Mostly simulationist, though I sometimes get the bug to create some huge, improbable construction of some sort. But I do think there is a valid distinction between simulationist and narrativist (simulated detail for the purpose of realism versus simulated detail for the sake of good story generation), and it's the latter that appeals to me more: DF is one of the very few computer games I've played with the potential to generate good stories that aren't part of a pre-scripted plot.
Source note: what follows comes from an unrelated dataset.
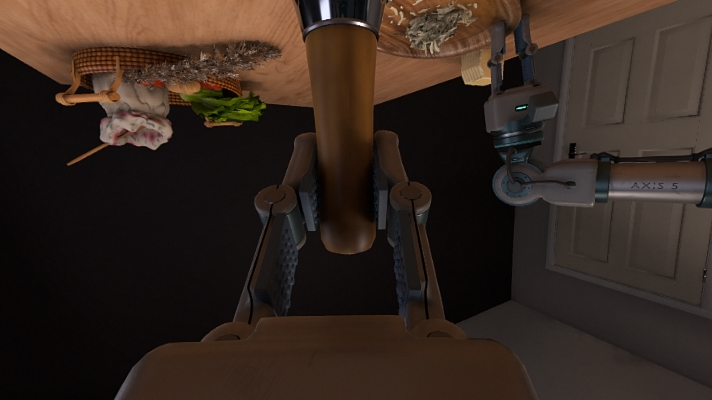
And it's not just the whole grand sweeping history, but the small personal vignettes that occur: In one of my first fortresses, I had a legendary axedwarf killed by a chance blow of a goblin's steel whip, and noticed after the battle was over, that about a half dozen children had gathered near the place where she died, all with the thought "lost a friend to tragedy recently." Turns out she was friends with most of the fort's children, like some kindly old godmother. A minor thing, but after that, I was hooked. Those kind of events are, to me, what makes DF a much superior game to most big-developer endeavors that focus on shiny graphics and tack on an anemic plot as an afterthought.

Those kind of stories to me are the biggest appeal. I appreciate the efforts to add greater depth and complexity to the world, but I appreciate them most when those complexities just add good opportunities to generate narrative without unnecessarily encumbering the game with extraneous detail. I'm perfectly happy if the game hand waves tiny details of alloy composition or animal anatomy as long as it keeps the stories coming.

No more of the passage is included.